Tenho cá pra mim que o movimento feminino organizado contra aquele cujo nome não se diz em casa de família nem na frente de crianças se insere no processo mais amplo e profundo de ascensão das mulheres ao poder. Vem de longe, se desenvolve com a força e a determinação, não apenas irriga o solo, mas sobretudo finca raízes que já formam a base sobre a qual caminhamos todos. Os avanços são notáveis, apesar da resistência masculina que vem desde a figura do homem das cavernas puxando a mulher pelos cabelos até o feminicídio diário nas periferias e nos bairros ricos das maiores cidades.
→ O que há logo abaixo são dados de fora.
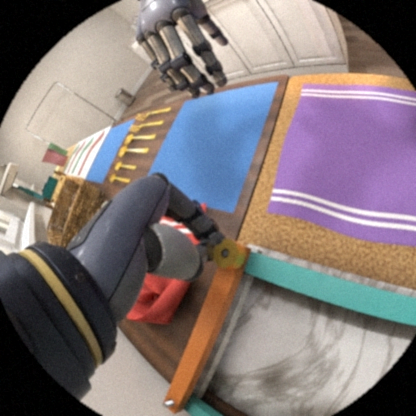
Não creio que seja o acaso o responsável pela candidatura de um capitão e um general do exército, como tampouco acho suas declarações resultantes do temperamento explosivo e da ignorância. A liderança nas pesquisas eleitorais reflete a parcela da sociedade descrente da política, que enxerga na farda militar a saída para a roubalheira e a bandalha nacional. Não defendem a volta da ditadura, exatamente, mas querem a velha ordem, com cada no seu lugar, a mulher, o negro, o índio, as minorias em geral. No uísque semanal com os confrades do Clube Militar, o vice general deve chamar gay de invertido e paraíba, mulher de piranha e qualquer jovem de maconheiro. Os rótulos demoram muito tempo para sair.
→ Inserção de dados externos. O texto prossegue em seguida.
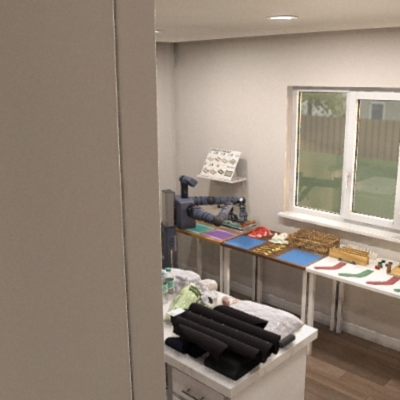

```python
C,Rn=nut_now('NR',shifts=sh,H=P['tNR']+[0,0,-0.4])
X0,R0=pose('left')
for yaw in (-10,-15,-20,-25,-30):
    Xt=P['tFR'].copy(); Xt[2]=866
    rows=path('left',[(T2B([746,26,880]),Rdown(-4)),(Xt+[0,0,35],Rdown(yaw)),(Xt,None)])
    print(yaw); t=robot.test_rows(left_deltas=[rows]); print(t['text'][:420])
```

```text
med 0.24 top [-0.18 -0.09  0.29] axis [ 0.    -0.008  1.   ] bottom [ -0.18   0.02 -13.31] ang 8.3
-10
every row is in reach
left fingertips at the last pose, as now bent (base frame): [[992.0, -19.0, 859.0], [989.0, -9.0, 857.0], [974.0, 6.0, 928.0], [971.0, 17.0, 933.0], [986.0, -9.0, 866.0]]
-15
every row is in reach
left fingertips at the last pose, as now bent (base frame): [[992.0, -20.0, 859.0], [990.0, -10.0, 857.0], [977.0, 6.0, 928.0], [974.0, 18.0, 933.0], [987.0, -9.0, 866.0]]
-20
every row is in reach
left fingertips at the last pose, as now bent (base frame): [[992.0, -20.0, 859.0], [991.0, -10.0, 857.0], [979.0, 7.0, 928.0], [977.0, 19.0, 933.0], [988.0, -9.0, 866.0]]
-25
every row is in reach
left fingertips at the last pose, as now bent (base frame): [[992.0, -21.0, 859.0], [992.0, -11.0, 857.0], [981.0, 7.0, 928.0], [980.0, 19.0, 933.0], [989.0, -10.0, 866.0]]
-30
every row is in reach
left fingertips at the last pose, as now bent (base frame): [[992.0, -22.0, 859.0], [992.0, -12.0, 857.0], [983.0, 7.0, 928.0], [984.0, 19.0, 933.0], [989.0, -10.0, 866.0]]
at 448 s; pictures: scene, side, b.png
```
Na minha opinião, o movimento feminino, portanto, não é contra o capitão e o general, não é nada pessoal, embora visto assim do alto sugira o oposto. O grito é contra o retrocesso representado pela dupla, a volta ao atraso do qual as mulheres vêm se livrando a duríssimas penas e que ameaça desabar sobre todas, se possível com revogação da Lei Maria da Penha, extinção das delegacias de atendimento específico, da licença maternidade e do direito ao voto. Nada é impossível a esses homens da elite fardada, togada, de terno ou de jaleco. O “Elenão!” é o resumo, o carimbo, o grito de protesto e o apelo geral pelo boicote ao retrocesso mais óbvio.
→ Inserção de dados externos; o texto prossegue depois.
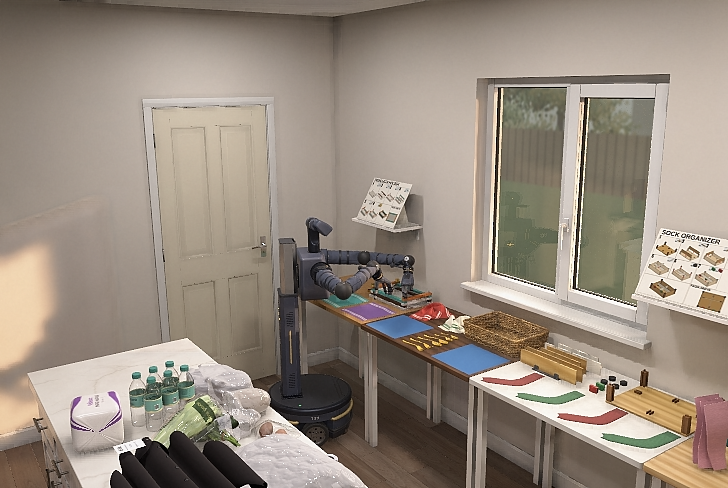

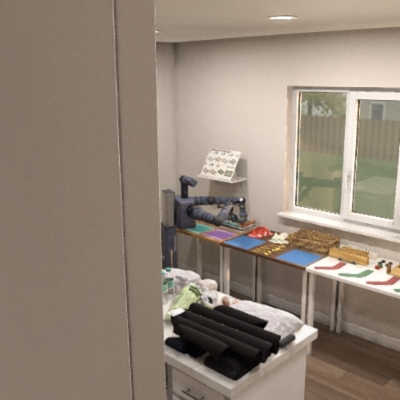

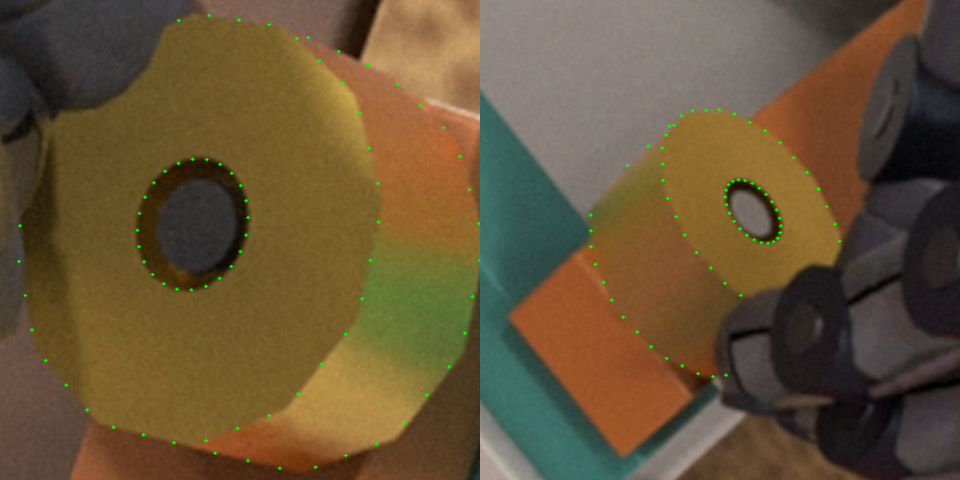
Ainda neste prisma, a vice Manuela d’Ávila é a presença mais relevante entre as mulheres integrantes das chapas concorrentes, de Sonia Guajajara e Marina a Katia Abreu, sem esquecer a governanta dos pampas Ana Amélia. É Manuela quem personifica o repúdio mais radical aos militares nas urnas e é também por isto a que sofre os ataques machistas mais rasteiros e grosseiros, muitos comentados pela própria em vídeos para seu canal no youtube.
Por outro lado, na mesma proporção que amplia seu espaço, mulheres são vítimas preferenciais em sociedades como a nossa, em que general rotula família sem pai ou avô como “fábrica de elementos desajustados” e considera africanos em geral “mulambada”. Qual a situação social da mulher africana segundo esses conceitos não sei, mas esta mentalidade, repassada de geração a geração, explica muito por que na nossa sociedade não se ouve o pranto e o ranger de dentes das mães da favela que perdem filhos todo santo dia para a violência institucional banalizada.
Explica por que não causa indignação a supressão das conquistas trabalhistas e sociais das mulheres retiradas há poucos anos da escravidão do serviço doméstico na casa grande. Por que, apesar de ter chegado à presidência da república, a brasileira continua vítima preferencial da violência institucional e institucionalizada, banalizada, aceita e defendida por adeptos do discurso daquele cuja presença assusta e causa arrepios.